CREAMY STRAWBERRY BANANA SMOOTHIE
The creamy strawberry banana smoothie is a refreshing and nutritious drink that combines the natural sweetness of banana and strawberries with the creaminess of Greek yoghurt. This smoothie is packed with protein, fibre and essential vitamins, making it an excellent choice for breakfast, a post-workout refuel, or a midday snack. With just four simple ingredients, it blends in seconds, creating a thick and creamy texture that is both delicious and satisfying. The Greek yoghurt adds a boost of protein and probiotics, while the strawberries provide antioxidants and vitamin C. Whether using milk for a creamy consistency or juice for a fruitier flavour, this smoothie is easy to customise. It’s naturally sweet, making it a kid-friendly option that adults will also love. Enjoy it as a grab-and-go meal or a refreshing treat on a hot day.
RECIPE CATEGORY
Breakfast, Snack, Drink
SERVING SIZE
1 serving
CUISINE
American, European
PREPARATION/TECHNIQUES
No-Cook, 5 Ingredients or Less, Quick & Easy
OCCASION/HOLIDAY
Picnic, Potluck, Family Reunion, Post-Workout, Summer, Afternoon Refreshment, Breakfast on the Go
SPECIAL CONSIDERATION/DIETARY CONCERNS
Healthy, High Fibre, Kid-Friendly, Low Fat, Vegetarian, Quick & Easy, Wheat/Gluten-Free
DISH TYPE
Smoothie, Drink, Refreshing Beverage
INGREDIENTS
Here is the list of ingredients we need to prepare Strawberry Banana Smoothie:
- 1/4 banana
- 50g Greek yogurt
- 1/4 cup strawberries (fresh or frozen)
- 50 ml milk or juice
FULL NUTRITIONAL INFORMATION
- Calories: 90-110 kcal
- Protein: 5g
- Carbohydrates: 16g
- Fats: 2g
- Fibre: 2g
- Sugar: 10g
- Vitamin C: 30% of daily intake
- Calcium: 12% of daily intake
PREPARATION
- Prepare The Ingredients: Slice ¼ banana and wash or thaw ¼ cup of strawberries.

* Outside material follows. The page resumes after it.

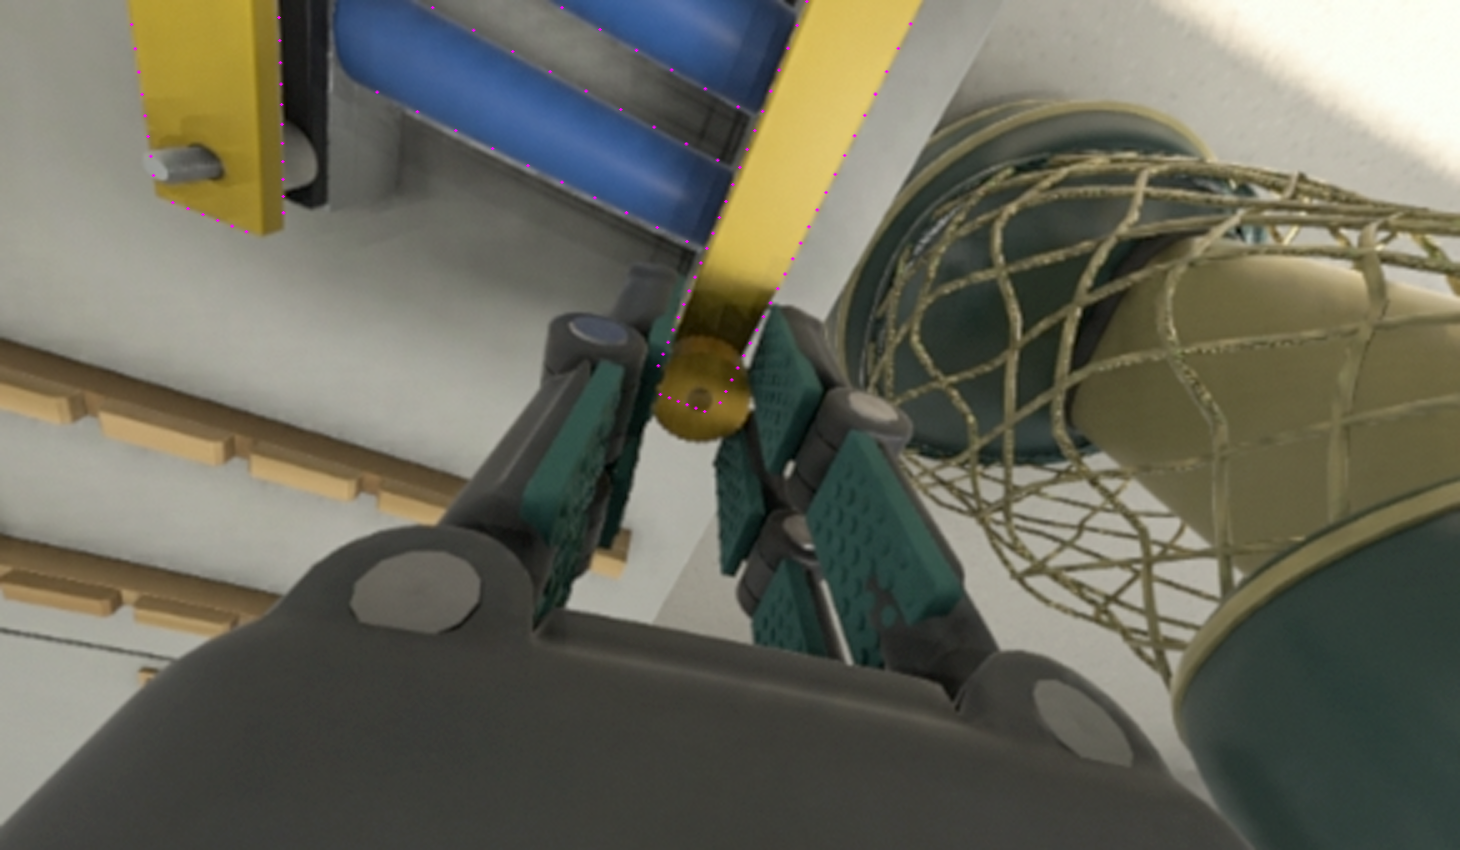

- Blend The Ingredients: In a blender, add 50g of Greek yoghurt, banana slices, strawberries, and 50ml of milk or juice.
- Blend Until Smooth: Blend for 30-40 seconds or until the mixture is creamy and well combined.
- Serve And Enjoy: Pour into a glass and drink immediately.
PREP TIME
3 minutes
COOKING TIME
None (No-Cook)
TIPS
- Thicker Smoothie: Use frozen strawberries and bananas for a creamier, ice-cream-like texture.
- Sweeter Option: Add 1 tsp of honey or maple syrup if more sweetness is desired.
- Dairy-Free Alternative: Replace Greek yoghurt with coconut yoghurt and use almond or oat milk.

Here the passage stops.